Thursday, November 30, 2023

Under AMLO, nearly 2bn pesos cut from women’s programs

The federal government slashed this year’s funding for programs that benefit women and girls by almost 2 billion pesos, an analysis of the 2019 and 2020 budgets found.

The newspaper El Universal reported that the administration of President López Obrador cut the funding for, or eliminated entirely, 20 programs that support females.

The programs were allocated funding of 2.7 billion pesos in 2019 but were assigned just 835 million pesos – a cut of 1.87 billion pesos (US $97.9 million) or 69% – in the 2020 budget.

Nine of the 20 programs were defunded completely, El Universal said. Among them: an Education Ministry program for inclusive and equitable education, a childcare scheme that benefited mothers who work at the Health Ministry and a federal Attorney General’s Office program that promoted respect for women’s rights.

Among the programs whose funding was cut were a childcare scheme that benefits mothers who work at the Welfare Ministry, an Interior Ministry (Segob) initiative that promotes human rights and gender equality, a Segob scheme that aims to eliminate gender discrimination and a Labor Ministry women’s employment program.

The federal government’s response to women’s needs has come under increased scrutiny since the gruesome deaths earlier this month of a 25-year-old woman who was killed by her partner and the abduction and murder of a 7-year-old girl.

Interior Minister Olga Sánchez Cordero admitted Friday that serious action by the government to combat violence against women had “arrived late,” but she said that it is now committed to tackling the problem head on.

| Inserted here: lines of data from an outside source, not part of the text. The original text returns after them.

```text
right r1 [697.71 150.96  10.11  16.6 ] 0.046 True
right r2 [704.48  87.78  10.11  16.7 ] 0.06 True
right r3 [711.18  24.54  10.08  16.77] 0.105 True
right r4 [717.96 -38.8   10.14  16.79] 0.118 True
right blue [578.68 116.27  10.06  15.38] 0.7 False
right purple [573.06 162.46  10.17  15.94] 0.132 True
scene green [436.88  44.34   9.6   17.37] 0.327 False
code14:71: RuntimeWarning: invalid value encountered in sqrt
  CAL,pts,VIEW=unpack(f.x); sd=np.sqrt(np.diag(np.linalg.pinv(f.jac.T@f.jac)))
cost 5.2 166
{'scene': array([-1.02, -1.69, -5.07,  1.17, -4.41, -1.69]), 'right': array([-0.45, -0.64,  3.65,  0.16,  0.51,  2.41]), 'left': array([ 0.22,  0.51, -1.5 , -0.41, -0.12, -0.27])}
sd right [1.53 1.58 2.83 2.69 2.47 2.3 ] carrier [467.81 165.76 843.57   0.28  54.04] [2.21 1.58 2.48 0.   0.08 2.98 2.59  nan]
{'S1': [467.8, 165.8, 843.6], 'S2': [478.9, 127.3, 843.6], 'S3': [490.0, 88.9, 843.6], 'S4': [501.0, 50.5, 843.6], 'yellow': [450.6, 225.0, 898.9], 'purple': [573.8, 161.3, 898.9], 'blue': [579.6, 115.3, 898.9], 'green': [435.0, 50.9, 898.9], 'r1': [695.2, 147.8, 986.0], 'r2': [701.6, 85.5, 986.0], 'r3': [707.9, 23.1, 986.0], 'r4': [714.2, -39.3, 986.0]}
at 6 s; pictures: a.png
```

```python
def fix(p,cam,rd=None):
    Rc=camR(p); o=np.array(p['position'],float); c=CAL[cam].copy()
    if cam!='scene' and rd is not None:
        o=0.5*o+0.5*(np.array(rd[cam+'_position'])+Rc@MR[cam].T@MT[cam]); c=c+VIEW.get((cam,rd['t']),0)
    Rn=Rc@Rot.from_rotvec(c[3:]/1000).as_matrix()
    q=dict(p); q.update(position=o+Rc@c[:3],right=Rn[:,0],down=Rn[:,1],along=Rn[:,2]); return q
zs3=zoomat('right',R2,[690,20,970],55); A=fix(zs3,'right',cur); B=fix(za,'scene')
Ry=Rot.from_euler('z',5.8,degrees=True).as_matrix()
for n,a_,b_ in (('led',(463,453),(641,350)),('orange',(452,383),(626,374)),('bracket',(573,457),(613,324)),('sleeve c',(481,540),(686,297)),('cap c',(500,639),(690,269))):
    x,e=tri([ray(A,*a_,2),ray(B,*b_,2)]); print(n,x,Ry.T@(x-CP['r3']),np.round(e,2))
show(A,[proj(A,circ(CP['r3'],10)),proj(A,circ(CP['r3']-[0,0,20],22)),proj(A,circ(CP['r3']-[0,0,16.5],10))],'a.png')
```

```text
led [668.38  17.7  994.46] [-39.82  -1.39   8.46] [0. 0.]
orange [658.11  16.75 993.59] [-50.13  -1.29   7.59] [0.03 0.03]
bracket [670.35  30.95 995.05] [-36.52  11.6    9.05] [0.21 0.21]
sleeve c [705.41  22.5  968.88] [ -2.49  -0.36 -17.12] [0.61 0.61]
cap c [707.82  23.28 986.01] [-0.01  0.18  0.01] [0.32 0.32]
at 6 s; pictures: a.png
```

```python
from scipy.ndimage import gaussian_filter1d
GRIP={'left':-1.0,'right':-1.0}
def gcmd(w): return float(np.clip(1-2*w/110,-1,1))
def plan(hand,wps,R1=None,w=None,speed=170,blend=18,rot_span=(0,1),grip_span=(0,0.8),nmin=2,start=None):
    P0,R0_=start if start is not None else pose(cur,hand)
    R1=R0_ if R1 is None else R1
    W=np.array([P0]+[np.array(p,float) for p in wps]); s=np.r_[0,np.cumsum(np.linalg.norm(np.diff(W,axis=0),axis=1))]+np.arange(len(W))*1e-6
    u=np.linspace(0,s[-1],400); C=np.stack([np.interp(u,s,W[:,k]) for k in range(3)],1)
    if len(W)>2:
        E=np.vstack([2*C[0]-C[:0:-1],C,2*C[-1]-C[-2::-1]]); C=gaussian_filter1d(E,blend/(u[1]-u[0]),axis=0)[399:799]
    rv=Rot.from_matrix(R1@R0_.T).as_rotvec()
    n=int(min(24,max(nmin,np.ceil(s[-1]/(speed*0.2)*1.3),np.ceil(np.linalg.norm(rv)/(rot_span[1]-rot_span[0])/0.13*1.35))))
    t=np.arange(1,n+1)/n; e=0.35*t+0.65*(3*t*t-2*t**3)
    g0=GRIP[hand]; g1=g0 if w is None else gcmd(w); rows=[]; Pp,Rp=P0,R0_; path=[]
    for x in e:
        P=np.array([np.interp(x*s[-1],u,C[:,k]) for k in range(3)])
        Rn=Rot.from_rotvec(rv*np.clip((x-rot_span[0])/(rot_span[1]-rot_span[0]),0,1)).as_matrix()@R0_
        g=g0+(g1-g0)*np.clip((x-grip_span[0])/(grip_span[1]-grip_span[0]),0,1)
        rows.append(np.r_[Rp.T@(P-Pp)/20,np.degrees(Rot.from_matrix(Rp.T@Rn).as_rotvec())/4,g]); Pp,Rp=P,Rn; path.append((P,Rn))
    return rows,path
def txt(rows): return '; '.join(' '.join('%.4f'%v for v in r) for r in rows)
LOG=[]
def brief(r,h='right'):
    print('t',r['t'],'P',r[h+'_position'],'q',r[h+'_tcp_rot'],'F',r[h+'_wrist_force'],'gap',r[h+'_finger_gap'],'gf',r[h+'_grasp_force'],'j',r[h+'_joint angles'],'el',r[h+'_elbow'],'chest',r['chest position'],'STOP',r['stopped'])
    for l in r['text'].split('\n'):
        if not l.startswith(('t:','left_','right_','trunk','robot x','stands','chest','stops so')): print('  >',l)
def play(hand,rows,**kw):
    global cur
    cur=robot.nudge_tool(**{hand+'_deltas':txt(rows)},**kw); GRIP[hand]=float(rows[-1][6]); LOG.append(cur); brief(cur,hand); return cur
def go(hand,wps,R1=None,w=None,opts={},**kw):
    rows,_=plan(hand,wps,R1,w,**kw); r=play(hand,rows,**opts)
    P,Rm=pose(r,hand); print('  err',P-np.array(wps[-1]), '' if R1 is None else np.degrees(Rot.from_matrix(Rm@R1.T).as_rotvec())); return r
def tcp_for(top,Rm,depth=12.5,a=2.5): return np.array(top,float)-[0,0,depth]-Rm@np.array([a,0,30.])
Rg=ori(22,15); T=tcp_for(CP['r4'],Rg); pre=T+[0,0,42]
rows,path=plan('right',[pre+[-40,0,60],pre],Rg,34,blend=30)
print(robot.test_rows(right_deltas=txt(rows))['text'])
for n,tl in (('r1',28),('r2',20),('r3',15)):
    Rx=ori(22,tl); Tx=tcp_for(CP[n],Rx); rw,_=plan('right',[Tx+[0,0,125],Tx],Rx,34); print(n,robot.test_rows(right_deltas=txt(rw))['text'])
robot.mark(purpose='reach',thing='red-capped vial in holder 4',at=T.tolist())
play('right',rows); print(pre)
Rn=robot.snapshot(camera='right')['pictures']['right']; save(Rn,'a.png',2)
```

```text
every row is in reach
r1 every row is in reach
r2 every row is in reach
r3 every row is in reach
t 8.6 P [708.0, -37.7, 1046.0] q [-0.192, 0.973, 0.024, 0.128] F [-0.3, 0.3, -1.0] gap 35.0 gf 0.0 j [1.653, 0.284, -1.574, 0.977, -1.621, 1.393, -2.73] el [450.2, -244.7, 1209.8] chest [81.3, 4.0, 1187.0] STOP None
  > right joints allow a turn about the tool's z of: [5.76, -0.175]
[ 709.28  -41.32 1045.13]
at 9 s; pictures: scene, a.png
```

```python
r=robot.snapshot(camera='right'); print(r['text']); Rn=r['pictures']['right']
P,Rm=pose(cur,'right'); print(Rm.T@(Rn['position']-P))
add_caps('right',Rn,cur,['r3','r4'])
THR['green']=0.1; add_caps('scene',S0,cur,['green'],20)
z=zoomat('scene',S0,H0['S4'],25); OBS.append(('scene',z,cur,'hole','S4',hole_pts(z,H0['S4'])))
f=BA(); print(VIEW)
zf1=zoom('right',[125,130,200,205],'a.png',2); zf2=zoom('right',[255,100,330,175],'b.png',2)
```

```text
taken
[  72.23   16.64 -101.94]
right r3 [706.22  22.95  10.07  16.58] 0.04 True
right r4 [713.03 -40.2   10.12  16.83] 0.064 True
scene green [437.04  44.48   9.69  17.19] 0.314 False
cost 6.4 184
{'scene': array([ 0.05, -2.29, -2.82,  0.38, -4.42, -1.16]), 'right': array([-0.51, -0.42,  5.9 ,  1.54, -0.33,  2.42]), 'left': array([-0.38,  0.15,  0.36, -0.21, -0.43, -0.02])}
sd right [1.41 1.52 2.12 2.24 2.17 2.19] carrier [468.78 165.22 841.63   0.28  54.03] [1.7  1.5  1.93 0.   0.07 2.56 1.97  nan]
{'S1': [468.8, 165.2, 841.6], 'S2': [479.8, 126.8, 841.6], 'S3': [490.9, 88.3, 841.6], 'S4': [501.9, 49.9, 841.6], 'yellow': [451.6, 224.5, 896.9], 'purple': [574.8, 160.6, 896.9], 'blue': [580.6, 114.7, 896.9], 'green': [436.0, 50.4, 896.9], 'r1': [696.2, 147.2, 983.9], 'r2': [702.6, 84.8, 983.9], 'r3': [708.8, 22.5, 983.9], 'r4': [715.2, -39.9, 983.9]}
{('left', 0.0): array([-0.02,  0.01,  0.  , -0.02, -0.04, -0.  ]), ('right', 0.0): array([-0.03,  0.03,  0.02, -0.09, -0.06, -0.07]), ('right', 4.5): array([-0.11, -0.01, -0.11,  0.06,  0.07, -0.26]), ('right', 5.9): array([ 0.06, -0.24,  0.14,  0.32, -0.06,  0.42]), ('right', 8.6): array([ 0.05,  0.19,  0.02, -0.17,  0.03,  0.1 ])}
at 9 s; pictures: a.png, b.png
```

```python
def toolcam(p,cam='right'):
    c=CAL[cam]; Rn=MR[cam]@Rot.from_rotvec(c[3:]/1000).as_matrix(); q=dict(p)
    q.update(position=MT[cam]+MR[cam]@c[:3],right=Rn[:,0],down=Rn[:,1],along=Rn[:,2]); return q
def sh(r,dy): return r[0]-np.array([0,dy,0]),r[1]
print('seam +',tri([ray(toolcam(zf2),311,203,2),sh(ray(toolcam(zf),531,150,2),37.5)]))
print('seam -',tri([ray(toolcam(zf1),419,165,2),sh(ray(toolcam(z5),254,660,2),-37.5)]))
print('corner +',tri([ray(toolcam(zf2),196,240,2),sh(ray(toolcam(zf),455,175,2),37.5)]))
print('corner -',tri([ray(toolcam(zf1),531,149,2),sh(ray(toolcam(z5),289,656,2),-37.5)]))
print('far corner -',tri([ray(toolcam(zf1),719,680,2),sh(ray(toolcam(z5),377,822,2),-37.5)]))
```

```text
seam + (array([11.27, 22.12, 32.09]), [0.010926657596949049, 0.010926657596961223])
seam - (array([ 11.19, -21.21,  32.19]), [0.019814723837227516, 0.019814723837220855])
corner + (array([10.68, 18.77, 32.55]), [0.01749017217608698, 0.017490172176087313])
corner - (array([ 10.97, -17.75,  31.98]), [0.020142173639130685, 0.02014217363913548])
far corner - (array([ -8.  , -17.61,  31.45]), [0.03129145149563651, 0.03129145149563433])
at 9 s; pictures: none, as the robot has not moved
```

A national women’s strike is planned for March 9, the day after International Women’s Day, to protest against the high levels of gender-based violence. Members of the government, including Sánchez, as well as opposition lawmakers, the chief justice of the Supreme Court, state governors and universities have expressed their support for the strike, which could cost the economy tens of billions of pesos.